My experience of facilitating a remote workshop with breakout rooms

Gabe Fender
3 min readJun 13, 2021

Breakout rooms were useful as a way of splitting into groups on a video call to have separate discussions and then coming back together to playback learnings.

Listen to an audio version of this article

Let’s start by rewinding to a time when I was working in an office 5 days a week. I frequently facilitated in-person workshops and splitting people into small groups was something I did a lot:

  • Divide everyone into small groups scattered around the room (3–4 people)
  • Give them a topic or problem to work as a team
  • Each team plays back a summary and key points to the whole room

It worked really well for getting through topics quickly and efficiently.

When I moved to working remotely in March 2020 due to the pandemic, this was not something that was easy to replicate. I found that remote discussions were slower and more rigid. When there’s more than about 5 people on a call, it can result in either total chaos or a few people dominating the discussion. Zoom breakout rooms helped bridge the gap. Google Meet and Microsoft Teams also have breakout room features.

I tried this recently for a design workshop and got a surprising amount done in an hour with 10 people.

Start together — align and brainstorm (20 min)

Brainstorming on Miro — a digital whiteboarding tool

We started the call as one big group of 10 people. We discussed the goal for the workshop to set expectations and then brainstormed problems that we’d be focusing this workshop on. For the brainstorming, we use the digital whiteboard tool, Miro. After grouping the brainstorm output into themes, we were ready to split.

Split into groups (30 min)

I chose the members of each group to keep it simple and created the breakout rooms in Zoom. Everyone disappeared from the main room into their rooms. It was weird, for a moment, suddenly being the only person left in the main room. As the host, I dropped into the different rooms to check how things were going, kind of like floating around the room to each group when working in a physical space.
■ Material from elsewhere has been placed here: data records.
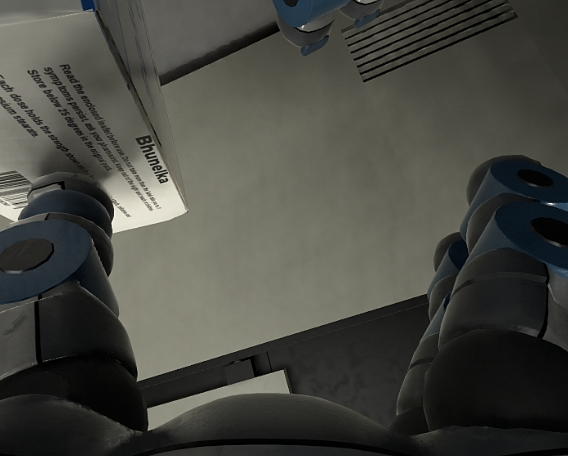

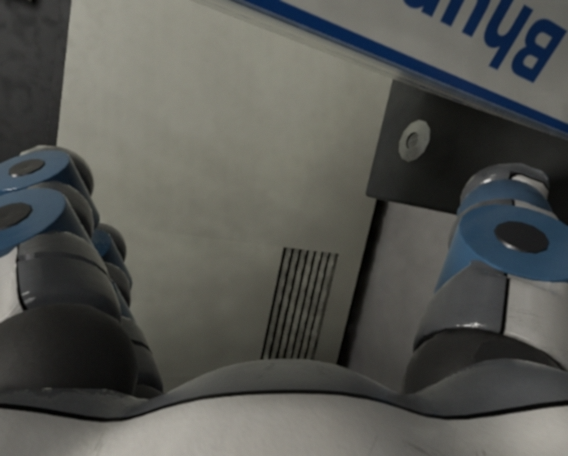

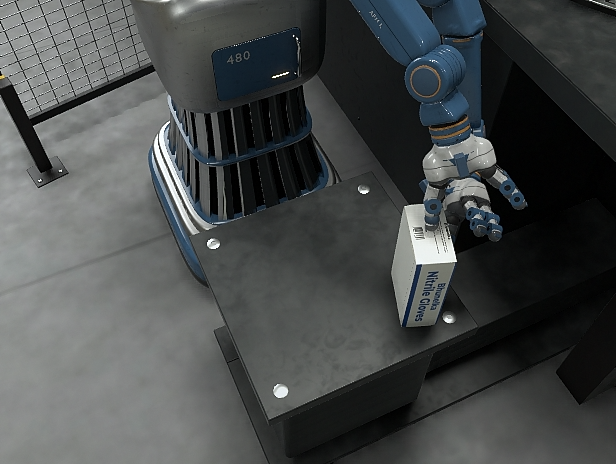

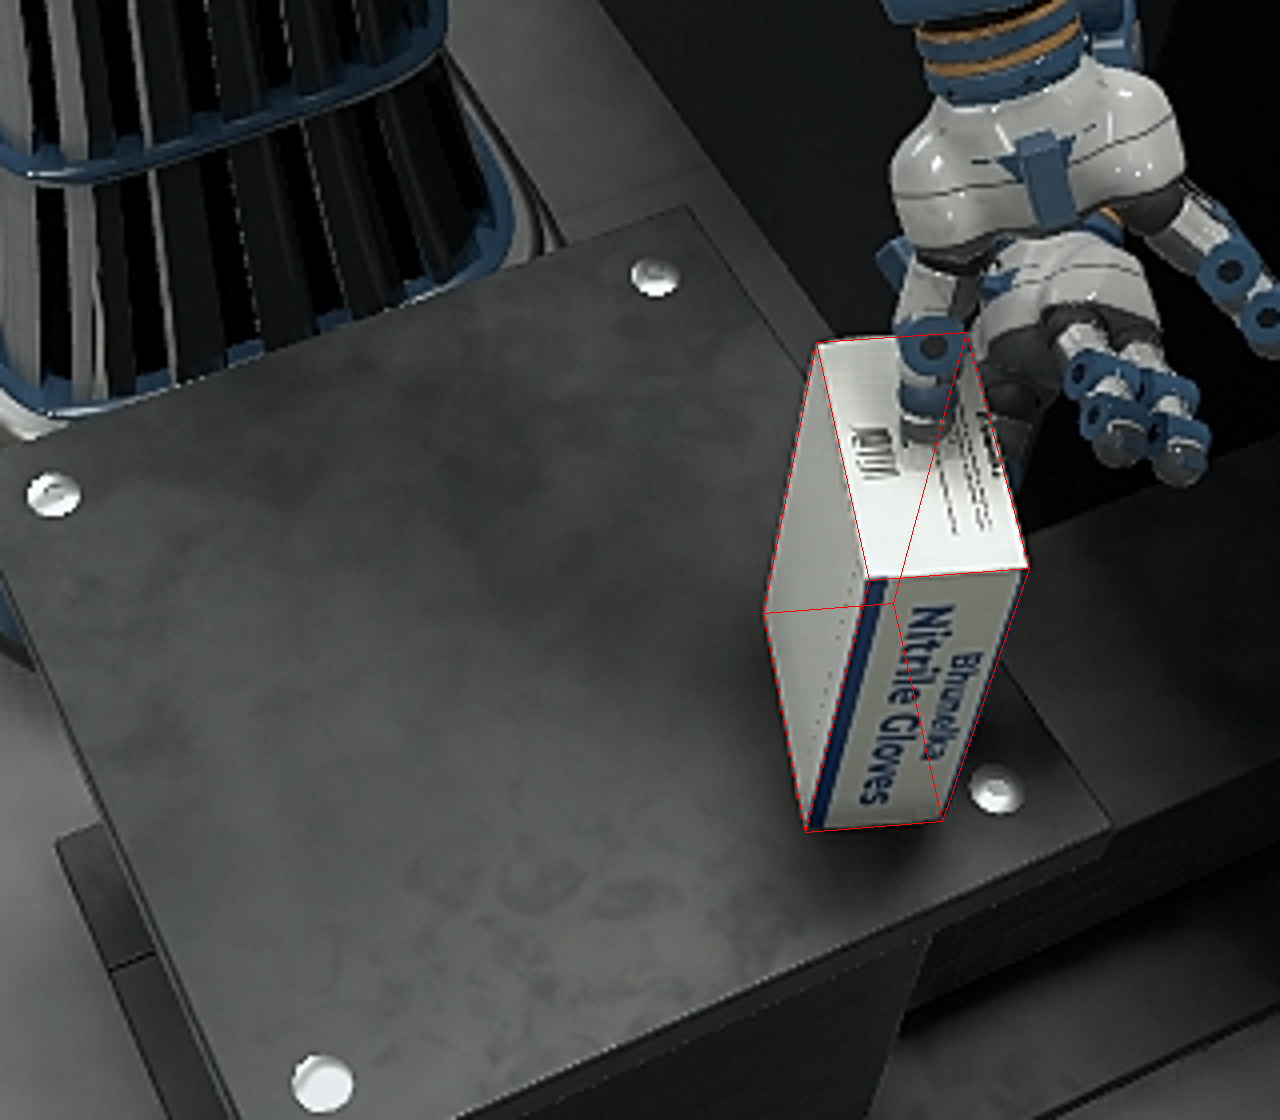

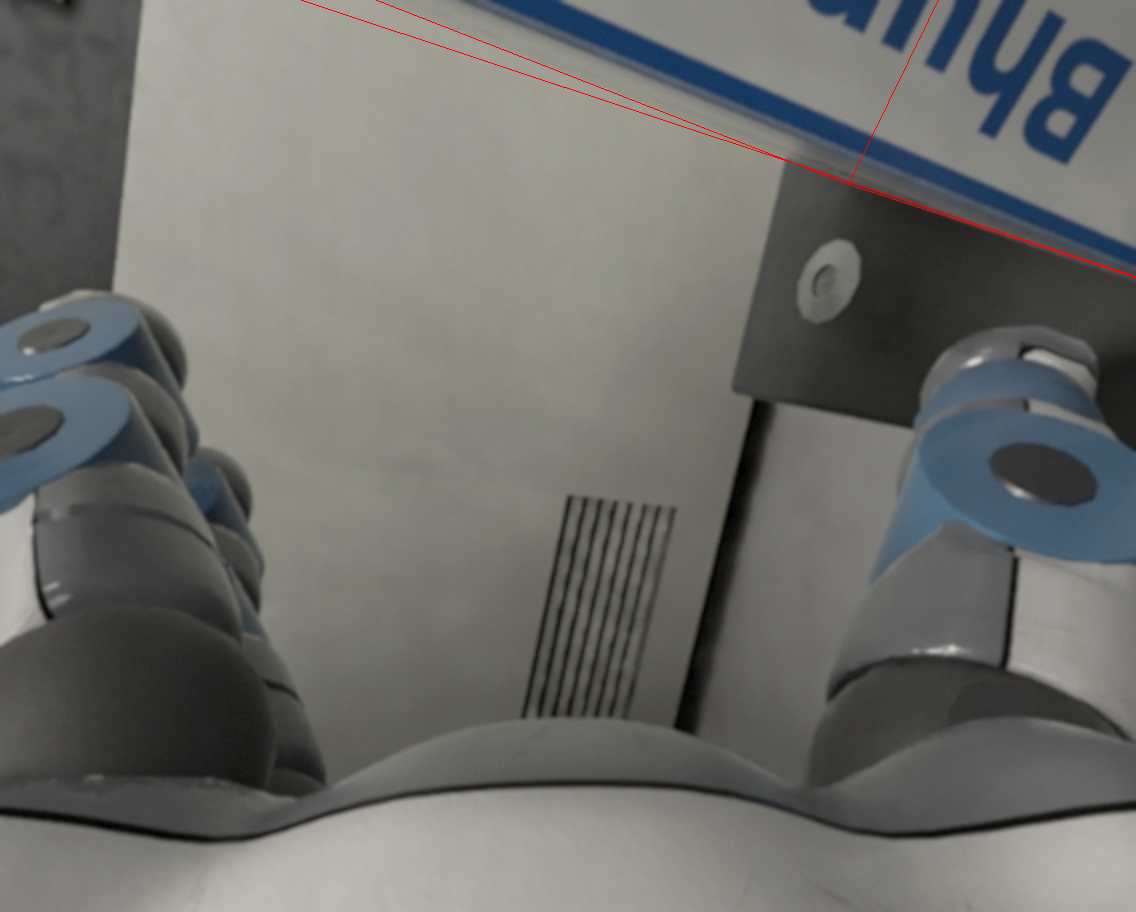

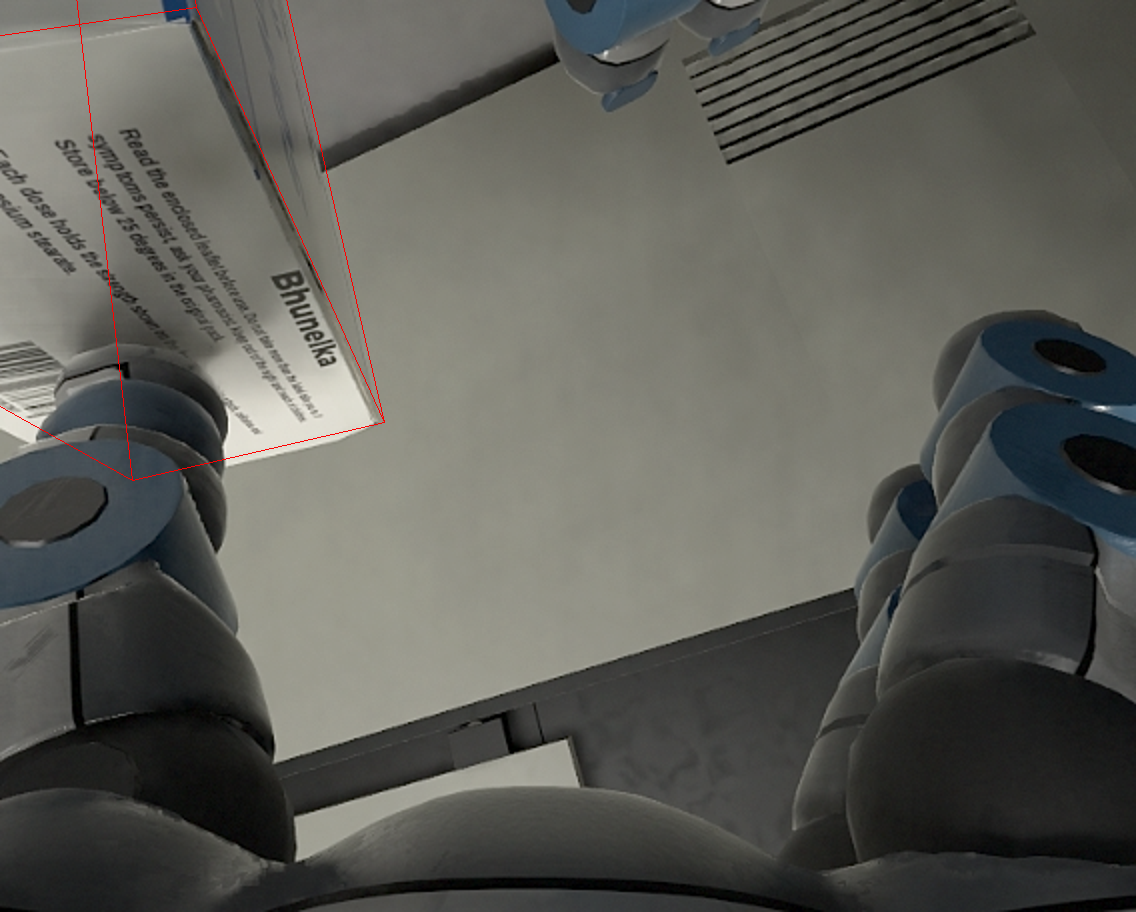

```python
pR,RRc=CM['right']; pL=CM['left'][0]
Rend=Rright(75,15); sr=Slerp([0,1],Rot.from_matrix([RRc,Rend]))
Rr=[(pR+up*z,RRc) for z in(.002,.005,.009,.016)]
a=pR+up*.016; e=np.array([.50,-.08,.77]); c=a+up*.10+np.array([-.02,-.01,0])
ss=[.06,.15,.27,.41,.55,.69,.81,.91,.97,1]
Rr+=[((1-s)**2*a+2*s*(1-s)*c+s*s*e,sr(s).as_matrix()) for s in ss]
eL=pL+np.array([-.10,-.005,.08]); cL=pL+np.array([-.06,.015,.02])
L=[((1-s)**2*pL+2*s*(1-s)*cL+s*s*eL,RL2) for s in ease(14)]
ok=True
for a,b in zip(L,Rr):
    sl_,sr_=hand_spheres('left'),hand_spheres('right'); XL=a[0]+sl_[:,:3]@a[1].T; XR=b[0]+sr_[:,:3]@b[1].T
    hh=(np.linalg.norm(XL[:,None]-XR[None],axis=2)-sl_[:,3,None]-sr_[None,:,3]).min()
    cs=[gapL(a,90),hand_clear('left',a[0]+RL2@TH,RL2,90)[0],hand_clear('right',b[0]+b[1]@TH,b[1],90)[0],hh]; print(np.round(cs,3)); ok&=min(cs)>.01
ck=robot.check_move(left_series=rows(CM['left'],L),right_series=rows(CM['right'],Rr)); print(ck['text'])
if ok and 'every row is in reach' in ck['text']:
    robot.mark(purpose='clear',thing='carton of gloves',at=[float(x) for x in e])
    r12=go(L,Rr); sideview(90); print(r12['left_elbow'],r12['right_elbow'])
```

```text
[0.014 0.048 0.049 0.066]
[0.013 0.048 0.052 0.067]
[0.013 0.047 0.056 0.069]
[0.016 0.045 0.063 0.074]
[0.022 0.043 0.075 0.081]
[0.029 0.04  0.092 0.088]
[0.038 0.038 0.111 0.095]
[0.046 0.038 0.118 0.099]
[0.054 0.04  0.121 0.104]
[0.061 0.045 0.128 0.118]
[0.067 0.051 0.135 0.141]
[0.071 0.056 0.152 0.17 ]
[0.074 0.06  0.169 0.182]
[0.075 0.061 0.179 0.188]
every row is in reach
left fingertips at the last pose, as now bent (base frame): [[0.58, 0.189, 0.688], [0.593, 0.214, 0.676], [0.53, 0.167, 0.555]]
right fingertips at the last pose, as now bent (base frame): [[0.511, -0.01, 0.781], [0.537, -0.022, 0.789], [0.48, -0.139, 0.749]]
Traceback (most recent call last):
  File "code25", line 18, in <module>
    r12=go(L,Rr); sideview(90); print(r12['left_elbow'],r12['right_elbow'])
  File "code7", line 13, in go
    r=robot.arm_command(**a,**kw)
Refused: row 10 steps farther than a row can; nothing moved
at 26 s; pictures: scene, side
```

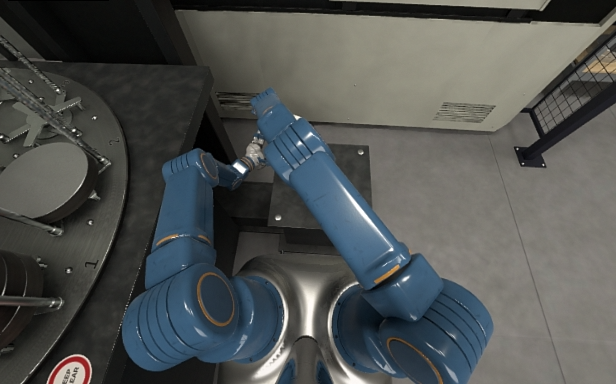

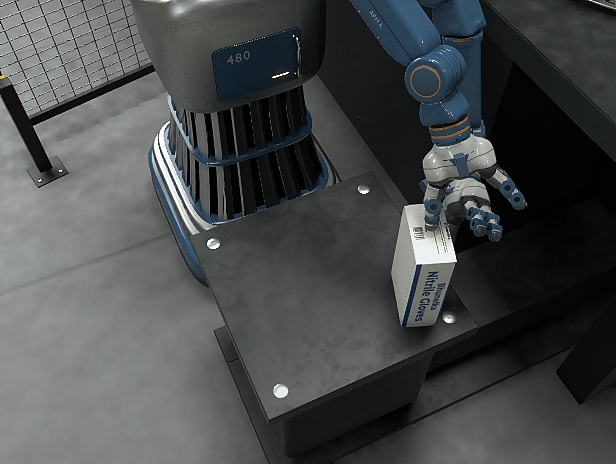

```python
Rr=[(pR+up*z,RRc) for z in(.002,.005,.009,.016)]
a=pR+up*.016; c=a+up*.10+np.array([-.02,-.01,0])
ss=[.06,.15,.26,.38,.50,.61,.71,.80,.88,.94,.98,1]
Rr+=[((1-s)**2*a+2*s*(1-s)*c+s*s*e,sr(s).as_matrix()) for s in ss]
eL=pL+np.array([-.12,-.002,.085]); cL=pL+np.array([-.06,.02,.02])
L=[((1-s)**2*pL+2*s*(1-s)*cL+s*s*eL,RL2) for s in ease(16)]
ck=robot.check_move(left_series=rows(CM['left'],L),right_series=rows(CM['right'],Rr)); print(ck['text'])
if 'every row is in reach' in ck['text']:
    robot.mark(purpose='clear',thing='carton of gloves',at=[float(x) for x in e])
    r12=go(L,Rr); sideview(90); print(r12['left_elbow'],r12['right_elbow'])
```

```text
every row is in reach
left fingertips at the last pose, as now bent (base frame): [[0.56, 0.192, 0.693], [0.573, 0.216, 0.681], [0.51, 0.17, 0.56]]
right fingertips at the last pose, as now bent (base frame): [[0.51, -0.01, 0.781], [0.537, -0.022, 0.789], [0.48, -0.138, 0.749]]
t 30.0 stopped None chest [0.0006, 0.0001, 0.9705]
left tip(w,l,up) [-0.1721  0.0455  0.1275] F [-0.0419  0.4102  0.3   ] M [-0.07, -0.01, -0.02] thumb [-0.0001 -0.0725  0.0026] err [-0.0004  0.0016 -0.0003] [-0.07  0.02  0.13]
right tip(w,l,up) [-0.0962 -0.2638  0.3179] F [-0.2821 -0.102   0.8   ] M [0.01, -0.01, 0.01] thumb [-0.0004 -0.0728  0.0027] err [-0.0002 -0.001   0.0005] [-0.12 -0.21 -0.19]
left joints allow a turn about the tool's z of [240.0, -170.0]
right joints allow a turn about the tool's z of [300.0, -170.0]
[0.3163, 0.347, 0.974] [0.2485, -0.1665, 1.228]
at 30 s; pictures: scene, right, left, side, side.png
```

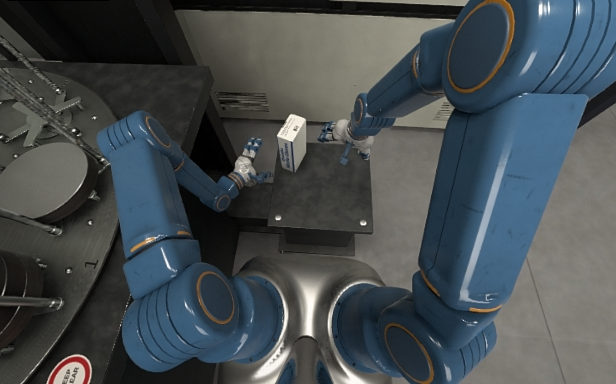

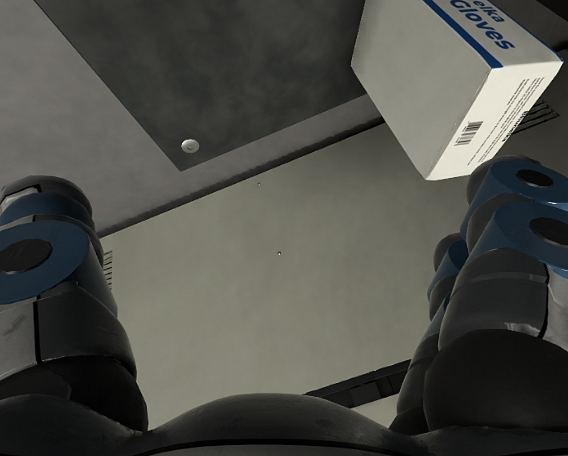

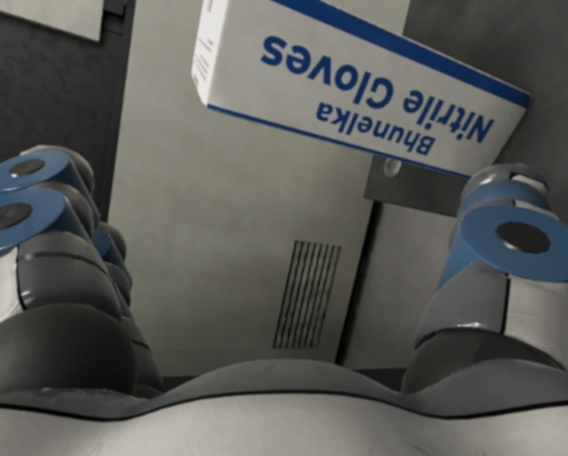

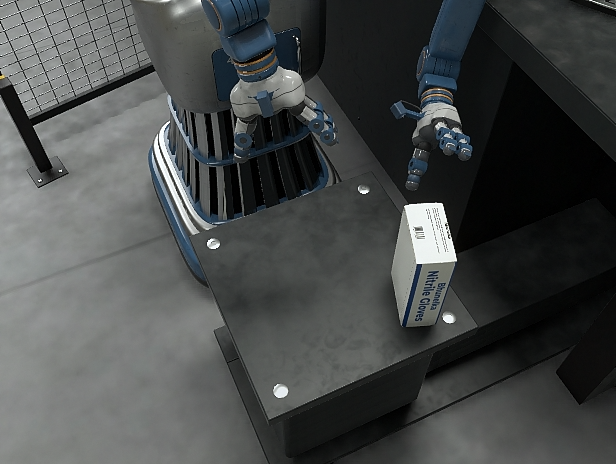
I noticed that splitting into groups created a sense of team for each group and focused them on the solving the problem at hand.

Come back together (10 min)

After 30 mins, we came back into the main room as one big group. Each team played back the problem they chose and the ideas they had come up with. The ideas were fantastic and there were loads of them, some really well thought through solutions. This session was the start of a 6-week sprint for these problem areas and everyone felt focused and energised on what they needed to do.

Reflection

Afterwards, it struck me how productive the workshop was, which was something I hadn’t felt very often in remote meetings. I think breaking out into smaller groups worked really well for making progress in a short amount of time. On reflection, there were a few things that helped it work well:

  1. Align on an agenda and expectations at the start — everyone had a clear idea of what we were using the time for and what we wanted to achieve (I was skeptical we would get through everything)
  2. Create the content together — this is part of the alignment piece, but having everyone contribute at the beginning ensures people understand the content. In this case it was a list of problem areas everyone brainstormed.
  3. Give the teams a clear task / goal — it’s important to have simple and clear instructions for the teams. In this case it was “in 30 min, brainstorm ideas on your chosen problem and choose one idea”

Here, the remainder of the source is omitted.